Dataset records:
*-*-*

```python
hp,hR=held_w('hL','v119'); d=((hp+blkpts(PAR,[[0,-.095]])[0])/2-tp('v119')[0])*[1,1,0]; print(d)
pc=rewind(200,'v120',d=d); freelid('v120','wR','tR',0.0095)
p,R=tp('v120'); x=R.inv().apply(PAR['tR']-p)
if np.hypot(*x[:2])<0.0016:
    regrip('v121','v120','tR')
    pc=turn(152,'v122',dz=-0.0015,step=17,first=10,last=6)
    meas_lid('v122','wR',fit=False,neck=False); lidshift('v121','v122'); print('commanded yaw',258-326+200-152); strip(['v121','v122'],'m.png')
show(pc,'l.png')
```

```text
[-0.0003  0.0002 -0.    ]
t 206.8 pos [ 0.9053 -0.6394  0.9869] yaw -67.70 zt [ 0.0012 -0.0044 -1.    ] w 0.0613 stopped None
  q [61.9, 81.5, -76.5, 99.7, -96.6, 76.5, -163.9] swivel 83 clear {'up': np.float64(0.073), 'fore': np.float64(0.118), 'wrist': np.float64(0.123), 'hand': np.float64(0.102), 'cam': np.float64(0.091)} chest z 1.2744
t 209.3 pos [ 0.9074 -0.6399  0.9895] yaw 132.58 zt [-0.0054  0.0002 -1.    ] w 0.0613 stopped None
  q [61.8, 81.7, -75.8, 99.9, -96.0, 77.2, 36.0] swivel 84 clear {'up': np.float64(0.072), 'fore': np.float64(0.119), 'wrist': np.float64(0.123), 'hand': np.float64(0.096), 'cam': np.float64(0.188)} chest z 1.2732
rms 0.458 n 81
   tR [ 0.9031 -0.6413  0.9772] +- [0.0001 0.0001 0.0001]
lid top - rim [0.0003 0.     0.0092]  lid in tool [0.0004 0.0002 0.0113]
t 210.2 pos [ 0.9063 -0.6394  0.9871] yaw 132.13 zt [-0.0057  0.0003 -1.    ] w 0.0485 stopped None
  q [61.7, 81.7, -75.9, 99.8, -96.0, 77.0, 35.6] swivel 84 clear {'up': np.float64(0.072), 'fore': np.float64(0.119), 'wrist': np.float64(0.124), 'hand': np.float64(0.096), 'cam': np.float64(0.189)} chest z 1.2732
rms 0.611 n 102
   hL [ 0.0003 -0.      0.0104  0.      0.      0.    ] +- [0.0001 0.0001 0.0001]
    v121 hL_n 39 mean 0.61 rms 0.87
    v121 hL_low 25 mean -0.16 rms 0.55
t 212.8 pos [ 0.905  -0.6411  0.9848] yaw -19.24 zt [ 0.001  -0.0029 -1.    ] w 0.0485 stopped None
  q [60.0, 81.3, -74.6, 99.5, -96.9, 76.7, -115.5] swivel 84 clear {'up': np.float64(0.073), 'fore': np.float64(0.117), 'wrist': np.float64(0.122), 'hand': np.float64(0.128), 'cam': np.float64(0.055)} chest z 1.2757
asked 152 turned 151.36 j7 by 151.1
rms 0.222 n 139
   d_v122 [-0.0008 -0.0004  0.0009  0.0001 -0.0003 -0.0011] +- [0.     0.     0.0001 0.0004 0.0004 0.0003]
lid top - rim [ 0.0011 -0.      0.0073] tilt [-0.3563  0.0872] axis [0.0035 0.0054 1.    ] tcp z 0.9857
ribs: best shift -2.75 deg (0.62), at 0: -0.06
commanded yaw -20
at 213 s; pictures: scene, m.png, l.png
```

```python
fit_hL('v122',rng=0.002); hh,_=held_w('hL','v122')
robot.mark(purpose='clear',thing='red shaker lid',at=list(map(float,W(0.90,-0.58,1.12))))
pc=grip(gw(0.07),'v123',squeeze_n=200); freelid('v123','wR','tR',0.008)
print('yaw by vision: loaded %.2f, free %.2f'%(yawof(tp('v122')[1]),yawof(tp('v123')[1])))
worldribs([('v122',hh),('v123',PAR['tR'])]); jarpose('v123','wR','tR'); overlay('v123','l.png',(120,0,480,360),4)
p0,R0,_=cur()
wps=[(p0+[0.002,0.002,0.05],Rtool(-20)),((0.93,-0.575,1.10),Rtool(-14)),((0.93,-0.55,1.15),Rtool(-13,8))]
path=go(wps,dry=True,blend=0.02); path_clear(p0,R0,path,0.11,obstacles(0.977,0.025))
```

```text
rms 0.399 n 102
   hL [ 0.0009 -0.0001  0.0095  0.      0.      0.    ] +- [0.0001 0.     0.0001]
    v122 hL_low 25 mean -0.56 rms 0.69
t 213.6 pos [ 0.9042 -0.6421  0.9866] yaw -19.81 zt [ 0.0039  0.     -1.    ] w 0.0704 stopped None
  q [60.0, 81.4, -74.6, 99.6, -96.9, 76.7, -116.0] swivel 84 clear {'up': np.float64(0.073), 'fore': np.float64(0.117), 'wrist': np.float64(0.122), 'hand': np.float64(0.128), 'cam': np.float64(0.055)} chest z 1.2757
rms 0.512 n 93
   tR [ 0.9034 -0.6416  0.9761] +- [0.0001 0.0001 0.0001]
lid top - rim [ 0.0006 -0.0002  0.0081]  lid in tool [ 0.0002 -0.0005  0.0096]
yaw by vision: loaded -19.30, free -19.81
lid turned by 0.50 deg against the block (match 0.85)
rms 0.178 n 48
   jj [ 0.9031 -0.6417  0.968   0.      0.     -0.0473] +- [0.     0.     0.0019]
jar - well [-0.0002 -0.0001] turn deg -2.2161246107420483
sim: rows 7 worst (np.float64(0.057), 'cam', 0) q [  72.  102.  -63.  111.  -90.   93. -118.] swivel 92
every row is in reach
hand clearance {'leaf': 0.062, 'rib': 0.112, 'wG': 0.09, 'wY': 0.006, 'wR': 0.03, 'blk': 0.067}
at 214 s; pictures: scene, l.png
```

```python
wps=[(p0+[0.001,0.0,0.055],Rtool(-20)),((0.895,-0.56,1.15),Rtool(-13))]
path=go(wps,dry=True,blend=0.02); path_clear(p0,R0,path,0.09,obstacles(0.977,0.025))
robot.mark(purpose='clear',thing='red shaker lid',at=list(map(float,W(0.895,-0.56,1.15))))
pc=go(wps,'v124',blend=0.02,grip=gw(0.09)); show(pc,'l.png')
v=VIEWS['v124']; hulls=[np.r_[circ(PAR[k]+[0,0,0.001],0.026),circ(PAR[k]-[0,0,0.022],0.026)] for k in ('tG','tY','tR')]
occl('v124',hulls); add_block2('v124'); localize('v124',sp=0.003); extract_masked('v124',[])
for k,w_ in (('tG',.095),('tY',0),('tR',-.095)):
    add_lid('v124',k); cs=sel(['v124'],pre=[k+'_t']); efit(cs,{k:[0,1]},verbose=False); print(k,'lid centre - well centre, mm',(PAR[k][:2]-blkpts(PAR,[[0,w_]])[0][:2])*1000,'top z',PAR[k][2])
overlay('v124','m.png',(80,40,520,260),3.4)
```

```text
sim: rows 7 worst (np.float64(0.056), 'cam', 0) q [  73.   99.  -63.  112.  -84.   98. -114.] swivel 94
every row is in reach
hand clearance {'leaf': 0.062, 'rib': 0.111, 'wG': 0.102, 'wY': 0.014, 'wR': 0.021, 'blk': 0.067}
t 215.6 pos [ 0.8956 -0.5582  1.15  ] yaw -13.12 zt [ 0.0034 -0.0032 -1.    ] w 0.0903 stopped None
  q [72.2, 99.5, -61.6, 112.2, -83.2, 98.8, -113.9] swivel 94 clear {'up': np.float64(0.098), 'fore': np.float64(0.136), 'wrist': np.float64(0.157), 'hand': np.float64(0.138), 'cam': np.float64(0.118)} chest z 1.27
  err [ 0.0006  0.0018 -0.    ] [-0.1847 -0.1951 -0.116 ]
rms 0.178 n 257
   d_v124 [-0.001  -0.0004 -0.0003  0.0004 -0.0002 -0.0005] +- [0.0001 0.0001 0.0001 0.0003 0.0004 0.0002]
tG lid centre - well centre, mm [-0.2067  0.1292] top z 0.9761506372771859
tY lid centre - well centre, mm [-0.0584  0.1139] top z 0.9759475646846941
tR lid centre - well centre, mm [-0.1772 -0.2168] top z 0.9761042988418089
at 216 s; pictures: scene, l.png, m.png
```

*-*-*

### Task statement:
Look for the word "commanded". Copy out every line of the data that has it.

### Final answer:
    meas_lid('v122','wR',fit=False,neck=False); lidshift('v121','v122'); print('commanded yaw',258-326+200-152); strip(['v121','v122'],'m.png')
commanded yaw -20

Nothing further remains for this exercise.